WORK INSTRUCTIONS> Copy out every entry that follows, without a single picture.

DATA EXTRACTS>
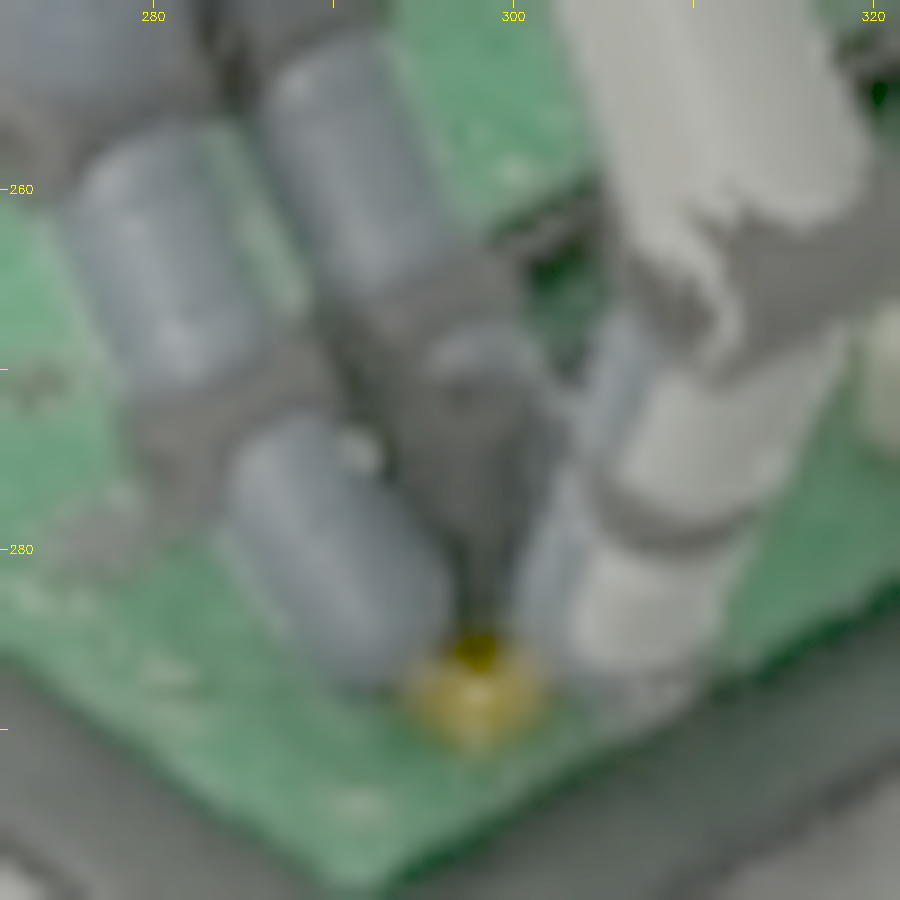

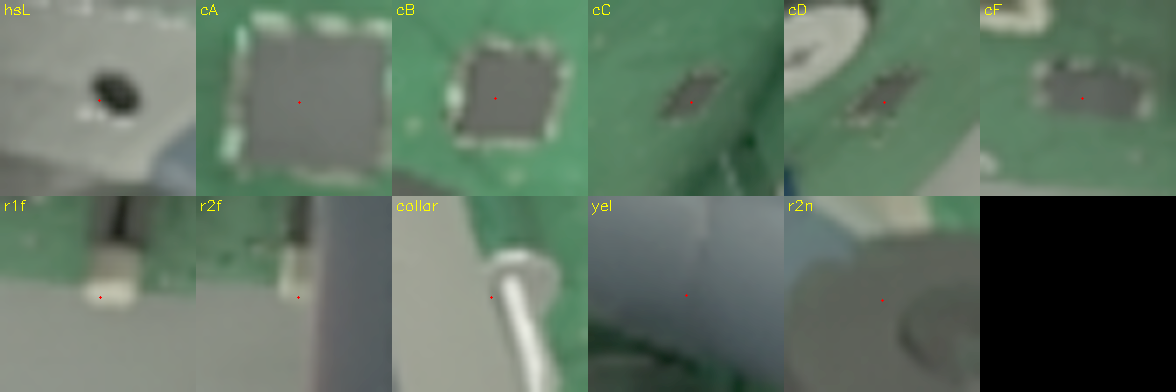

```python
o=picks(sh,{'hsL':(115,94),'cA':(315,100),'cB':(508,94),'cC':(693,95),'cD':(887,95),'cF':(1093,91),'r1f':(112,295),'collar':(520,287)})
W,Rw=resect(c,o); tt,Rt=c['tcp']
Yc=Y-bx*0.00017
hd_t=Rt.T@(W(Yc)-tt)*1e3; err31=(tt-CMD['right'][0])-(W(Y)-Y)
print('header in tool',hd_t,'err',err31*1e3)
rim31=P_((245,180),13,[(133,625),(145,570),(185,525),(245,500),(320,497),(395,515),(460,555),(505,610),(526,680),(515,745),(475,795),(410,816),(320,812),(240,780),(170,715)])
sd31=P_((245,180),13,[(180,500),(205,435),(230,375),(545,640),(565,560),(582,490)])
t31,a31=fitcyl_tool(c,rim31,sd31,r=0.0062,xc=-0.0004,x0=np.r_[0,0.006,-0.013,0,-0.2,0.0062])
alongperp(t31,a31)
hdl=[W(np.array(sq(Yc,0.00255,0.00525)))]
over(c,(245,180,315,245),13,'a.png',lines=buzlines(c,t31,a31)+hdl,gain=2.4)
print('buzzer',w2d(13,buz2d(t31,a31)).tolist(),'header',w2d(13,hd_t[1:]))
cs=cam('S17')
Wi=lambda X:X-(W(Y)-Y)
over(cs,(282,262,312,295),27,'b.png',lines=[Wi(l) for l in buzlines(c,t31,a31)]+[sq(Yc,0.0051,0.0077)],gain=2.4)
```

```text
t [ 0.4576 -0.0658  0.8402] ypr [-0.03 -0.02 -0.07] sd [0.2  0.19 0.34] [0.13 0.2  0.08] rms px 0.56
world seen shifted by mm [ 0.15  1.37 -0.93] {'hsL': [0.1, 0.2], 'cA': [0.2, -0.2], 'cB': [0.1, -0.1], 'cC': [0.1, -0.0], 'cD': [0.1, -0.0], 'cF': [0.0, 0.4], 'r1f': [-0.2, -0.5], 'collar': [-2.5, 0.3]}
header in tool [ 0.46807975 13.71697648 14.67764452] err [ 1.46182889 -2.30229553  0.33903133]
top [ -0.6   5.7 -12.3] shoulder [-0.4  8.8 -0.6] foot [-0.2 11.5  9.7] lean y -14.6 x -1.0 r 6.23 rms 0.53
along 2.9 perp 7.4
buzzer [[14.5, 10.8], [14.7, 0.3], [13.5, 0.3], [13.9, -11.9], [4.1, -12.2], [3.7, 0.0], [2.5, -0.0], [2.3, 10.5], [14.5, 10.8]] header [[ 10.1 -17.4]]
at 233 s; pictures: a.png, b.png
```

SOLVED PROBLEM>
```python
o=picks(sh,{'hsL':(115,94),'cA':(315,100),'cB':(508,94),'cC':(693,95),'cD':(887,95),'cF':(1093,91),'r1f':(112,295),'collar':(520,287)})
W,Rw=resect(c,o); tt,Rt=c['tcp']
Yc=Y-bx*0.00017
hd_t=Rt.T@(W(Yc)-tt)*1e3; err31=(tt-CMD['right'][0])-(W(Y)-Y)
print('header in tool',hd_t,'err',err31*1e3)
rim31=P_((245,180),13,[(133,625),(145,570),(185,525),(245,500),(320,497),(395,515),(460,555),(505,610),(526,680),(515,745),(475,795),(410,816),(320,812),(240,780),(170,715)])
sd31=P_((245,180),13,[(180,500),(205,435),(230,375),(545,640),(565,560),(582,490)])
t31,a31=fitcyl_tool(c,rim31,sd31,r=0.0062,xc=-0.0004,x0=np.r_[0,0.006,-0.013,0,-0.2,0.0062])
alongperp(t31,a31)
hdl=[W(np.array(sq(Yc,0.00255,0.00525)))]
over(c,(245,180,315,245),13,'a.png',lines=buzlines(c,t31,a31)+hdl,gain=2.4)
print('buzzer',w2d(13,buz2d(t31,a31)).tolist(),'header',w2d(13,hd_t[1:]))
cs=cam('S17')
Wi=lambda X:X-(W(Y)-Y)
over(cs,(282,262,312,295),27,'b.png',lines=[Wi(l) for l in buzlines(c,t31,a31)]+[sq(Yc,0.0051,0.0077)],gain=2.4)
```

```text
t [ 0.4576 -0.0658  0.8402] ypr [-0.03 -0.02 -0.07] sd [0.2  0.19 0.34] [0.13 0.2  0.08] rms px 0.56
world seen shifted by mm [ 0.15  1.37 -0.93] {'hsL': [0.1, 0.2], 'cA': [0.2, -0.2], 'cB': [0.1, -0.1], 'cC': [0.1, -0.0], 'cD': [0.1, -0.0], 'cF': [0.0, 0.4], 'r1f': [-0.2, -0.5], 'collar': [-2.5, 0.3]}
header in tool [ 0.46807975 13.71697648 14.67764452] err [ 1.46182889 -2.30229553  0.33903133]
top [ -0.6   5.7 -12.3] shoulder [-0.4  8.8 -0.6] foot [-0.2 11.5  9.7] lean y -14.6 x -1.0 r 6.23 rms 0.53
along 2.9 perp 7.4
buzzer [[14.5, 10.8], [14.7, 0.3], [13.5, 0.3], [13.9, -11.9], [4.1, -12.2], [3.7, 0.0], [2.5, -0.0], [2.3, 10.5], [14.5, 10.8]] header [[ 10.1 -17.4]]
at 233 s; pictures: a.png, b.png
```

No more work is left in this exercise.